O que estão a fazer os outros países europeus
Portugal e Espanha não são caso único na adoção de iniciativas para travar a escalada do preço dos combustíveis. A Alemanha, por exemplo, pretende impedir que os preços sejam atualizados mais do que uma vez por dia - com fixação ao meio-dia - mantendo, ao mesmo tempo, o boicote ao gás russo.
Em França, a petrolífera TotalEnergies assumiu um papel central ao impor, por iniciativa própria, limites aos preços nos seus postos. A Itália escolheu canalizar o excedente de receita do IVA para compensar os consumidores e anunciou ainda sanções para empresas que aumentem artificialmente as margens de lucro durante a crise.

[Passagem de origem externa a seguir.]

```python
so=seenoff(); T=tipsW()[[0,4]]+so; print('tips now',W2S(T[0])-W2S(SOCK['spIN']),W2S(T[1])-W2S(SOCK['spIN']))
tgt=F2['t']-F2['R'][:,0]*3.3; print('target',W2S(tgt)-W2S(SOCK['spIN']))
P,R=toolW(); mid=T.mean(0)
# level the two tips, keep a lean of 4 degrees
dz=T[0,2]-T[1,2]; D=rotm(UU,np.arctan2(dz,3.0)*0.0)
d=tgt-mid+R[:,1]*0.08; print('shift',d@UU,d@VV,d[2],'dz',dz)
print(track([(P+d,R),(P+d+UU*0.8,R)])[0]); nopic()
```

Fora da União Europeia, o Reino Unido avançou com duas medidas de maior peso: o congelamento das faturas de eletricidade e gás até ao final de junho - uma poupança média de 117 libras (cerca de 135 euros à taxa de câmbio atual) por agregado familiar - e a criação de um fundo superior a 53 milhões de libras (61 milhões de euros) para apoiar famílias dependentes de aquecimento a gasóleo.
Fora da Europa: medidas mais drásticas
A falta de energia está a levar vários países asiáticos a decisões que, até há pouco tempo, pareceriam improváveis. No Sri Lanka, o setor público fecha todas as quartas-feiras e foi introduzido racionamento de combustível: os automóveis podem abastecer apenas 15 litros de cada vez e as motas apenas cinco litros. Em Myanmar, a abordagem foi diferente, mas igualmente inesperada: os veículos privados só podem circular em dias alternados, definidos pelo número de matrícula.